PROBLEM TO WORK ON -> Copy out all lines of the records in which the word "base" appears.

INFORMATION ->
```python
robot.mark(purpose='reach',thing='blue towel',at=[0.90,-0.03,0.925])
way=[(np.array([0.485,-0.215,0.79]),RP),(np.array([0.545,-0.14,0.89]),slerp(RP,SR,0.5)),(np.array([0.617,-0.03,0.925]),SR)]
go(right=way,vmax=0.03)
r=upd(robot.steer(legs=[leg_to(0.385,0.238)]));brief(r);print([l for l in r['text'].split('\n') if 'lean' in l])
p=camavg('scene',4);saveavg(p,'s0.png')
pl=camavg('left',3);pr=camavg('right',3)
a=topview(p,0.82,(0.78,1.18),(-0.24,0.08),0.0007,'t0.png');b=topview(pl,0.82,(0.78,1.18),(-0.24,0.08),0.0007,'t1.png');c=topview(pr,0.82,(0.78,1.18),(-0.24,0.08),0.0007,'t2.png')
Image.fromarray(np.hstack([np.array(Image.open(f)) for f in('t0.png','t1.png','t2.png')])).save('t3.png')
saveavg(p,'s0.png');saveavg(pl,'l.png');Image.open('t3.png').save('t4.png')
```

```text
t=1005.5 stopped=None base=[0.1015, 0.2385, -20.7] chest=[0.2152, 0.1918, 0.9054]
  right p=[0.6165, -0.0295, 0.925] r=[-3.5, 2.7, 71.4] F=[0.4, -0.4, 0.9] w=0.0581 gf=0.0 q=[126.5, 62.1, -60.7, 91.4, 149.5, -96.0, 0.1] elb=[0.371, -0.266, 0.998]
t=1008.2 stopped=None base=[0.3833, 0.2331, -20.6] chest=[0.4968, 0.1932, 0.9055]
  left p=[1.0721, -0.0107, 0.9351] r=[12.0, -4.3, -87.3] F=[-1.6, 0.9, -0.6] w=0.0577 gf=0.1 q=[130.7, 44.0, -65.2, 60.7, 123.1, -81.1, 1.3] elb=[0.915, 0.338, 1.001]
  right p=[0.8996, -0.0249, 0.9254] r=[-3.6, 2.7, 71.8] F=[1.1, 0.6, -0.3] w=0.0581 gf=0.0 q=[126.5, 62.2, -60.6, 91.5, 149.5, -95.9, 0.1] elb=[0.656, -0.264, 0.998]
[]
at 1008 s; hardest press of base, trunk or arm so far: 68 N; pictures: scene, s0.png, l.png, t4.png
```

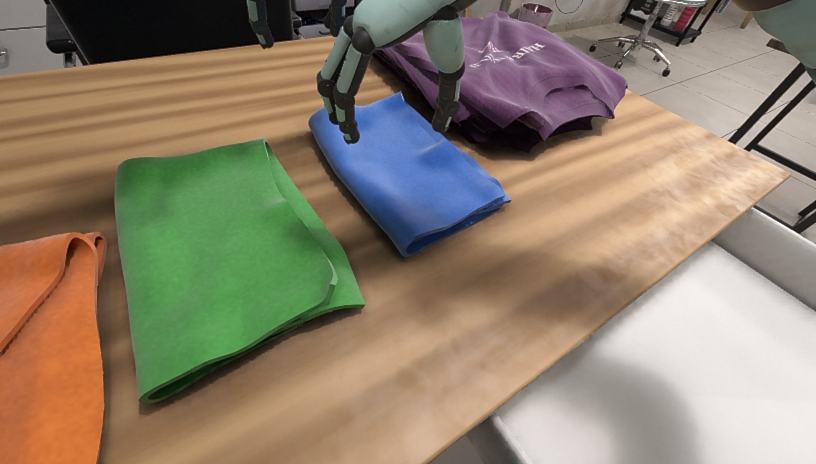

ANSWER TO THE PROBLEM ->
t=1005.5 stopped=None base=[0.1015, 0.2385, -20.7] chest=[0.2152, 0.1918, 0.9054]
t=1008.2 stopped=None base=[0.3833, 0.2331, -20.6] chest=[0.4968, 0.1932, 0.9055]
at 1008 s; hardest press of base, trunk or arm so far: 68 N; pictures: scene, s0.png, l.png, t4.png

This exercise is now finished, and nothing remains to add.